Así fue cómo sus compañeros de The Gits empezaron a producir espectáculos para recaudar fondos y con ese dinero poder contratar un detective privado. Nirvana fue una de las bandas invitadas en esos conciertos a beneficio y por otro lado, los Gits se unieron a Joan Jett para grabar el disco Evil Stig (que significa "Gits Live" al revés). Pearl Jam, Soundgarden y la banda de Kurt Cobain grabaron otro álbum para la causa de Home Alive.

The Gits
The Gits

Cuando Pearl Jam tocó en el Estadio Único de La Plata, en noviembre de 2015, su cantante Eddie Vedder no dudó en desplegar un cartel con la consigna Ni Una Menos.

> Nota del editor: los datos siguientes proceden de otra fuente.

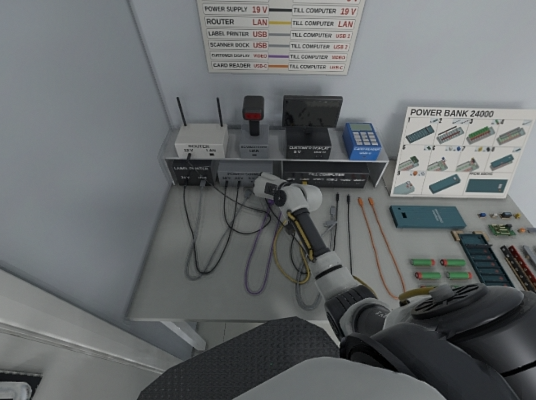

No fue un gesto aislado, vecinos en Seattle de The Gits, los Pearl Jam siguieron siendo una banda aliada de la causa en contra de violencia y a favor de la autodefensa de las mujeres.

Esa noche en La Plata, Vedder cantó "Leaving Here", un tema de Eddie Holland de 1963 que cuenta la historia de un pueblo en el que las mujeres huyeron a causa del maltrato de los hombres. Mientras su historia siga vigente, la voz de Mia Zapata seguirá sonando y pidiendo justicia.